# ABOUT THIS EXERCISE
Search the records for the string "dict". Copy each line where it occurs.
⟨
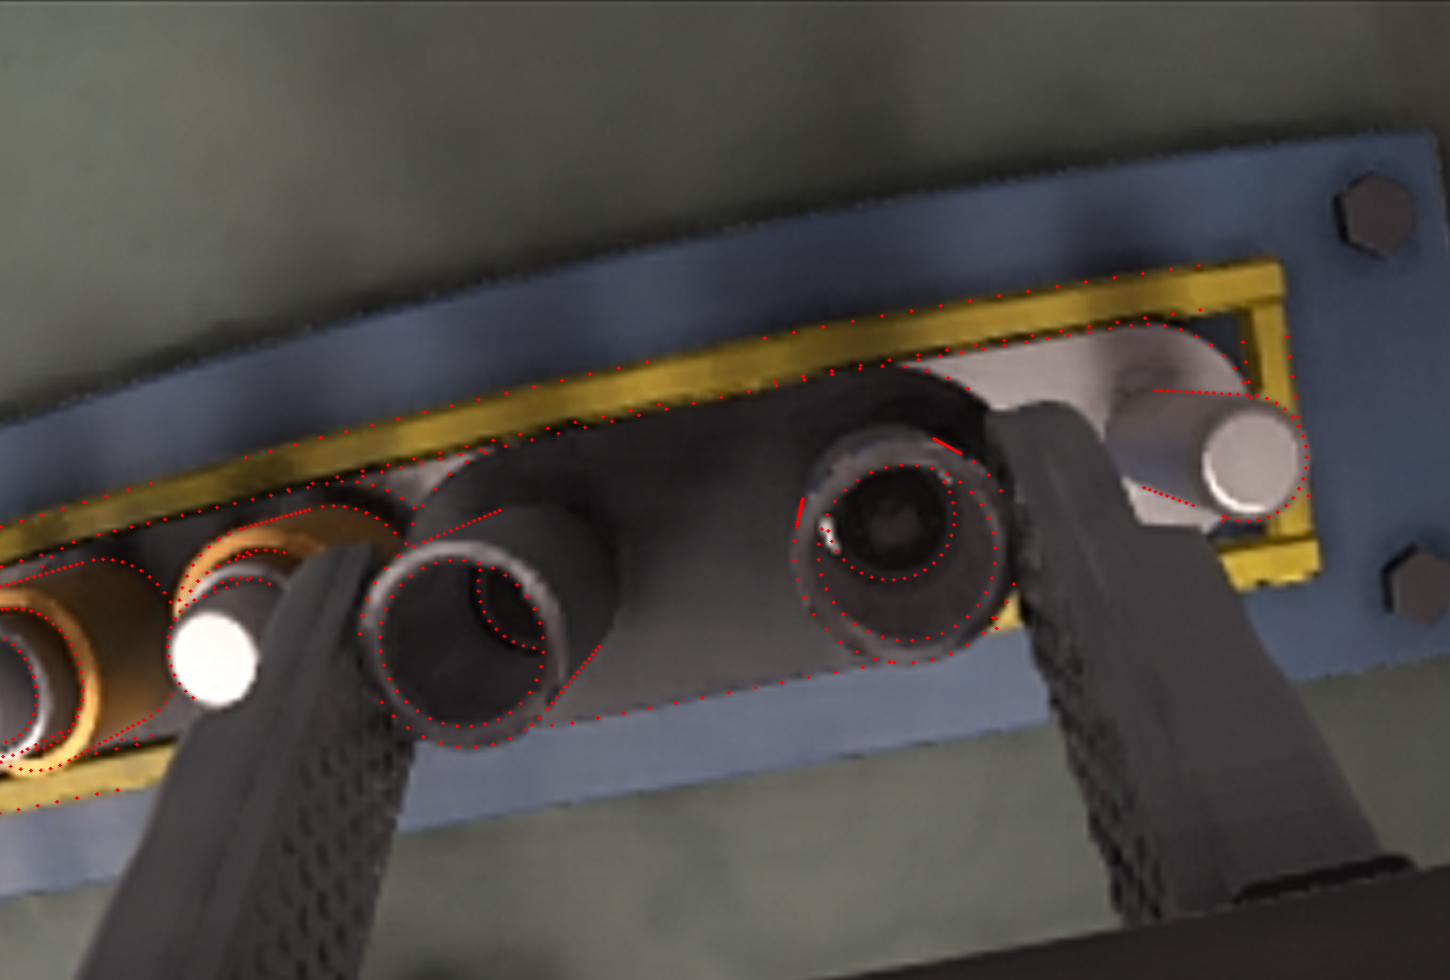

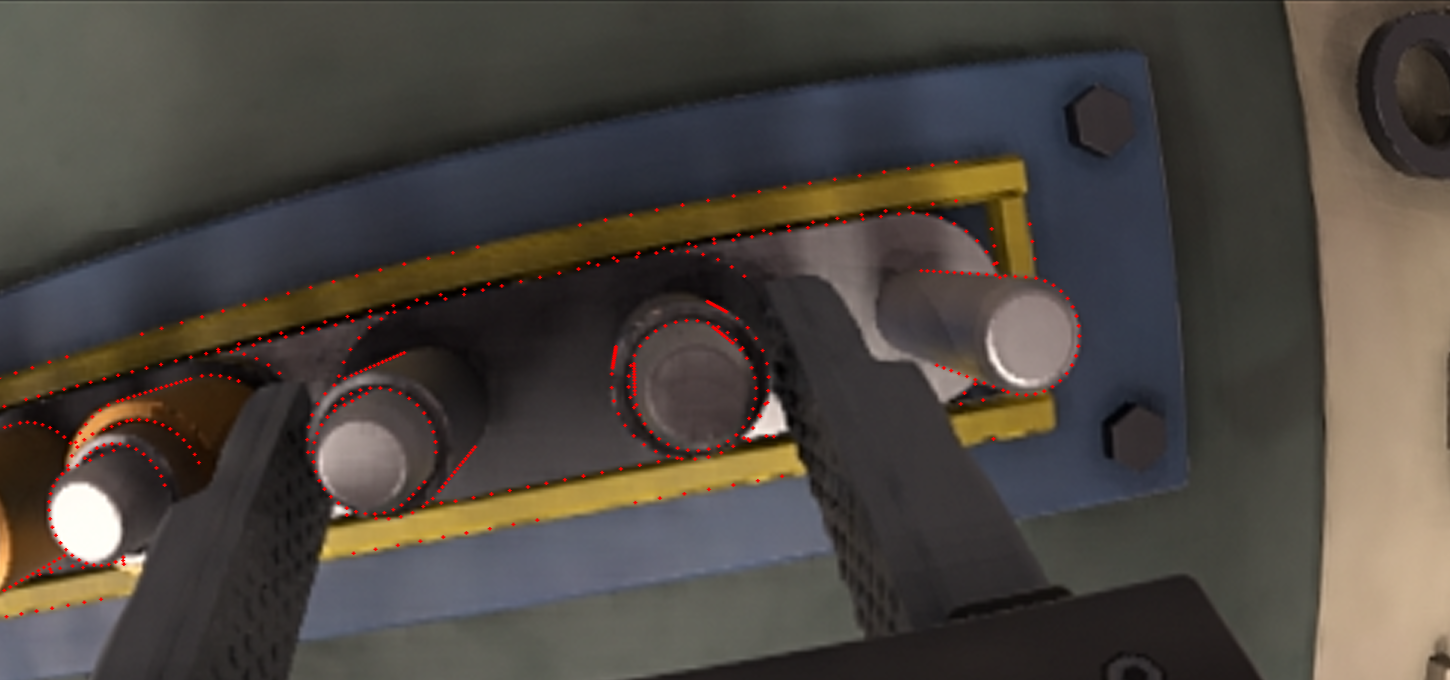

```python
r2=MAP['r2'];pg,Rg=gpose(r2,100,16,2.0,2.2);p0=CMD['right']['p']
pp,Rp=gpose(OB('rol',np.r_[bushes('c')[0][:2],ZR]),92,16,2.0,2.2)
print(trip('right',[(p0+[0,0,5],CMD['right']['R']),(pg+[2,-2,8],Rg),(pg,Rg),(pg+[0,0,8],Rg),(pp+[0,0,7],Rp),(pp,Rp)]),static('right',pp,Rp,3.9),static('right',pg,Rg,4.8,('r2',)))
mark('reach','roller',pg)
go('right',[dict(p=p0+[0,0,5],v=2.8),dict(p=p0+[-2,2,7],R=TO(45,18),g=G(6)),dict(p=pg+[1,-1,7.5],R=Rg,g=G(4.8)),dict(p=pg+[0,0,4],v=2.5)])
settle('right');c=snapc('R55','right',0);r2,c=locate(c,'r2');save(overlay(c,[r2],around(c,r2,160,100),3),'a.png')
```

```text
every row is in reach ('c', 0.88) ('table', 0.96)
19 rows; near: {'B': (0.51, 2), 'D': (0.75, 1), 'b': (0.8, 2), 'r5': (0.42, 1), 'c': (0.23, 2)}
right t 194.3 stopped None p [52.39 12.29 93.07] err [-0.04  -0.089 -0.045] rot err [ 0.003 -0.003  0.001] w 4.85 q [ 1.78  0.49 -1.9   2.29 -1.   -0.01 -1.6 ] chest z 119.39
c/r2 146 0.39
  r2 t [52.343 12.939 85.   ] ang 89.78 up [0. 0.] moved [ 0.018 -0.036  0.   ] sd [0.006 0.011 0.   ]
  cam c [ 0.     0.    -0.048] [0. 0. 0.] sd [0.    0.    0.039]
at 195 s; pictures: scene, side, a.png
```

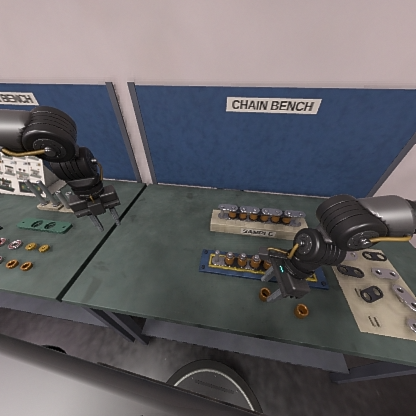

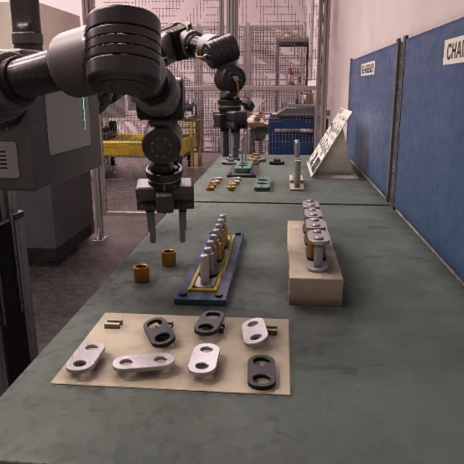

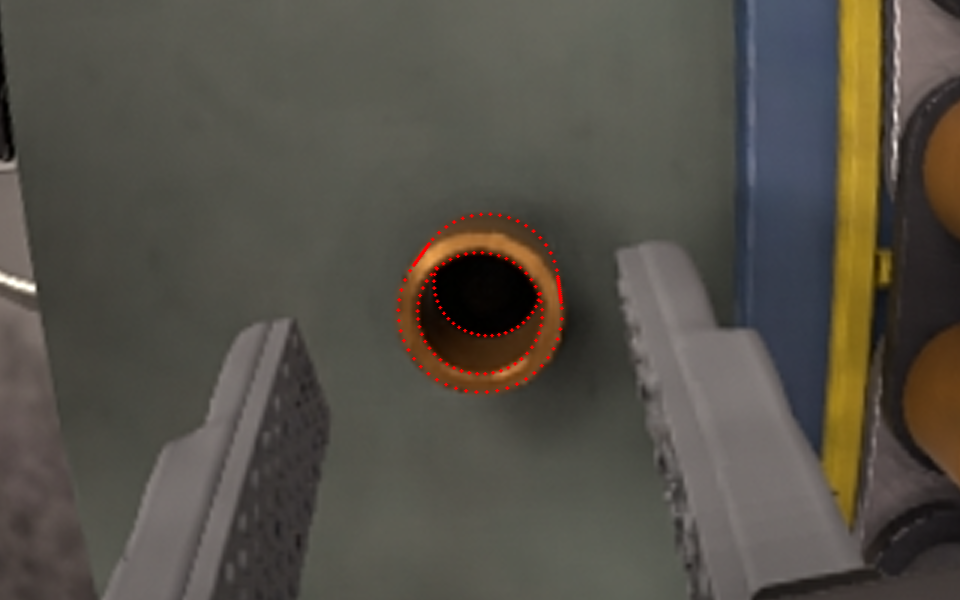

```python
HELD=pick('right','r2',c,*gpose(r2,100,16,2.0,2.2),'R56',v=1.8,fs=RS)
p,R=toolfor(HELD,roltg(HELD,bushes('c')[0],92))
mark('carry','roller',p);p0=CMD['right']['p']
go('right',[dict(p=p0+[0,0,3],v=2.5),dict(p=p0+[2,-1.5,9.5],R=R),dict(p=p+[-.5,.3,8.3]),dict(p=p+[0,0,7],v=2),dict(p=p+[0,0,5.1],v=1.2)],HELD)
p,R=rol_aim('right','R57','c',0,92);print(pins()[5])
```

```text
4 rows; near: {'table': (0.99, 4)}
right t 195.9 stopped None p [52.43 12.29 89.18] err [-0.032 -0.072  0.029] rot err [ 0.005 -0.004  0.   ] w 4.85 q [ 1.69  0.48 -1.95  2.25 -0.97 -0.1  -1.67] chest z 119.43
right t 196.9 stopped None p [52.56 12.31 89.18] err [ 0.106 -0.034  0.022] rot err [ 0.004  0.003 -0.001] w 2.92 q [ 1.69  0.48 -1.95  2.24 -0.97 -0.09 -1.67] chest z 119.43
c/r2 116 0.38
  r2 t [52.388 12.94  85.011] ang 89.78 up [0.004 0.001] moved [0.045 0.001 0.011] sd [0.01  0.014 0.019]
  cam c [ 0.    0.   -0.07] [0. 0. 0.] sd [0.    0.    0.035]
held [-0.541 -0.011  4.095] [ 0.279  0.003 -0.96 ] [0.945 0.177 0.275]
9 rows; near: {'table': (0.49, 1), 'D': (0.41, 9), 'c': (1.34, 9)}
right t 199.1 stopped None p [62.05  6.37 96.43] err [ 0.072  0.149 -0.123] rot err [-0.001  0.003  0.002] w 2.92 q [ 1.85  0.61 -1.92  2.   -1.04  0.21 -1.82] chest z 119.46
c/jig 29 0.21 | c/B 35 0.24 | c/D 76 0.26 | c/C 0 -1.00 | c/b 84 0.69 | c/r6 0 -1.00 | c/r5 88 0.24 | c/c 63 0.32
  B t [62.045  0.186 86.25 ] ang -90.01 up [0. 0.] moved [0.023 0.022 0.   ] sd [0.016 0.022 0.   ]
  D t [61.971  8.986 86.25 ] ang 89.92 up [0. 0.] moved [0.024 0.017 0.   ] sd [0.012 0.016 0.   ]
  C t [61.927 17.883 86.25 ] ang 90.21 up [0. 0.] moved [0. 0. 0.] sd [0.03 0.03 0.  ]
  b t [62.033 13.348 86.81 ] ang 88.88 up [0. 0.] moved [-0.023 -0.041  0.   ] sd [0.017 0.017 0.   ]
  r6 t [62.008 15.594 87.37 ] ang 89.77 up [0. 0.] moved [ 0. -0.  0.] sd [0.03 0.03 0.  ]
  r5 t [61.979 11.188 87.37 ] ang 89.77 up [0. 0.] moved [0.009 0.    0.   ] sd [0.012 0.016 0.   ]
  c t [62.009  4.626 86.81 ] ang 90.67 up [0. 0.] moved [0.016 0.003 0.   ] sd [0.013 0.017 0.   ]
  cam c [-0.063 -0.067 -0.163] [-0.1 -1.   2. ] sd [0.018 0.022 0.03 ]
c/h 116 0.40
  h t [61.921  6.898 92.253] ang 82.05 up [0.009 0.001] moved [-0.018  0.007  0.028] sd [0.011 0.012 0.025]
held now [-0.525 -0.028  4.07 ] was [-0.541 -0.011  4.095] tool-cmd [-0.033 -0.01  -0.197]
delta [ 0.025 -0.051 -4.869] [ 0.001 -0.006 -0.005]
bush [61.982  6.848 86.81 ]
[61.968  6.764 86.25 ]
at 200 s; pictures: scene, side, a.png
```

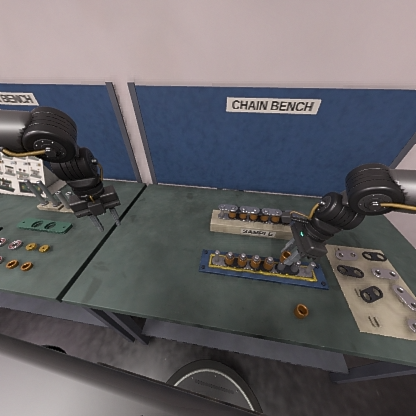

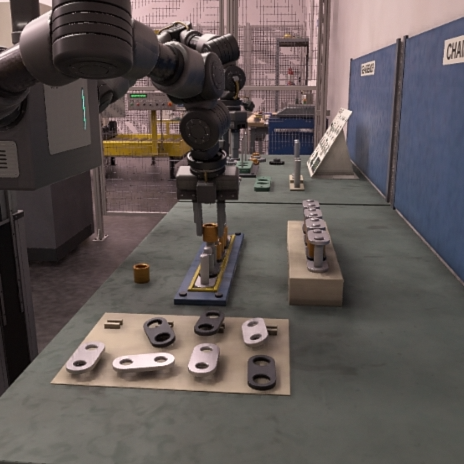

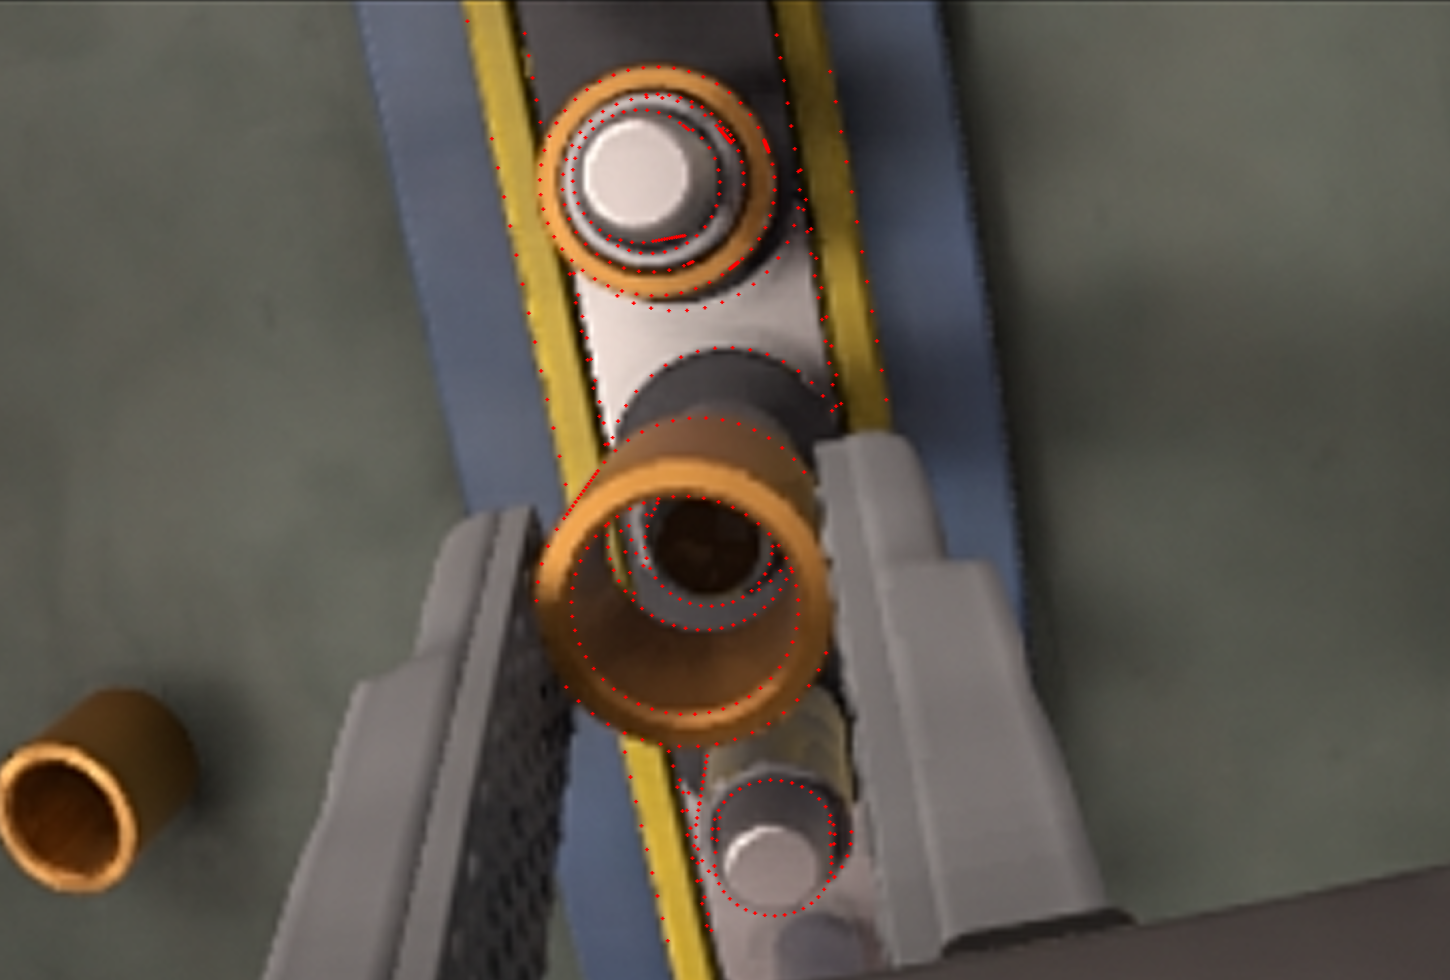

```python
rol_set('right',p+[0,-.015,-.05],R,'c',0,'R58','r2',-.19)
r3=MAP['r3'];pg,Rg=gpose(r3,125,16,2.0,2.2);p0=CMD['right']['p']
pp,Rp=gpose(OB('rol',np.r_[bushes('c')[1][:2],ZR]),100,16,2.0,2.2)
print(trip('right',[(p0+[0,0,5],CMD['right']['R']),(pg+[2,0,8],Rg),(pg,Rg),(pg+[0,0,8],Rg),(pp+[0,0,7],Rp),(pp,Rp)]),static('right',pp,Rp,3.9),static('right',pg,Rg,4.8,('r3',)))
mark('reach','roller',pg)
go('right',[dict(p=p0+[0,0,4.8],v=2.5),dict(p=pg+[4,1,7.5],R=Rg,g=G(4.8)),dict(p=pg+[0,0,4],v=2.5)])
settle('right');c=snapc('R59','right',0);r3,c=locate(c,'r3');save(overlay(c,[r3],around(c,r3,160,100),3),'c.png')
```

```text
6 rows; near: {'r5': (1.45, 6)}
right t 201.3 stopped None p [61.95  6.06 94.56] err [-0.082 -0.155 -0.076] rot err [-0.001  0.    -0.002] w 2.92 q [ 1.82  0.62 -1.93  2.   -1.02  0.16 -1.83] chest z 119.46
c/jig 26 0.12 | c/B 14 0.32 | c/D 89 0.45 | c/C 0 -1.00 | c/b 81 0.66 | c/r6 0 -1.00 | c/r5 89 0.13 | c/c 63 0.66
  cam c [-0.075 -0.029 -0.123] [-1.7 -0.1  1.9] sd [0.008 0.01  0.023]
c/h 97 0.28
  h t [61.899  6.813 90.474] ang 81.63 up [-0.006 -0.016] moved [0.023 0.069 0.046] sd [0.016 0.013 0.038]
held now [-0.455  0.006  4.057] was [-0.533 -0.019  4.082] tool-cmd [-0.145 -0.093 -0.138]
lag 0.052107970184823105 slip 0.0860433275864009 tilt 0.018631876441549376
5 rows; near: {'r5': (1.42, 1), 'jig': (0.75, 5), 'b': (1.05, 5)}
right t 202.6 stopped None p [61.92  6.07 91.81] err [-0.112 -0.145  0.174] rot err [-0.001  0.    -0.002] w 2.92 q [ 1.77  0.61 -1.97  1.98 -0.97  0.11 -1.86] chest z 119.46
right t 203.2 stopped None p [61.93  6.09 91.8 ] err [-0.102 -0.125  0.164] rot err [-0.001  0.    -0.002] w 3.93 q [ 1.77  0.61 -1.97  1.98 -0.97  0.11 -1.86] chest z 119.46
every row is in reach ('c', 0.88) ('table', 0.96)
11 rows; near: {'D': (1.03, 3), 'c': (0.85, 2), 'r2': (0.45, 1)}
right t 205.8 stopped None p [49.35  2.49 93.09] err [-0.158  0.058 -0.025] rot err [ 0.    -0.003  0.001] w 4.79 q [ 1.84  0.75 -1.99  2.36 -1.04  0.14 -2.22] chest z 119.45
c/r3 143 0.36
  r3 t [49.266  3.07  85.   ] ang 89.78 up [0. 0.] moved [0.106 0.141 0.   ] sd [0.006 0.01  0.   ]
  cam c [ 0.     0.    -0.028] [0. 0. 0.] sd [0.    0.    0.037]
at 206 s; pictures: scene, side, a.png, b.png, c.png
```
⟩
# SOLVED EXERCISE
go('right',[dict(p=p0+[0,0,5],v=2.8),dict(p=p0+[-2,2,7],R=TO(45,18),g=G(6)),dict(p=pg+[1,-1,7.5],R=Rg,g=G(4.8)),dict(p=pg+[0,0,4],v=2.5)])
go('right',[dict(p=p0+[0,0,3],v=2.5),dict(p=p0+[2,-1.5,9.5],R=R),dict(p=p+[-.5,.3,8.3]),dict(p=p+[0,0,7],v=2),dict(p=p+[0,0,5.1],v=1.2)],HELD)
go('right',[dict(p=p0+[0,0,4.8],v=2.5),dict(p=pg+[4,1,7.5],R=Rg,g=G(4.8)),dict(p=pg+[0,0,4],v=2.5)])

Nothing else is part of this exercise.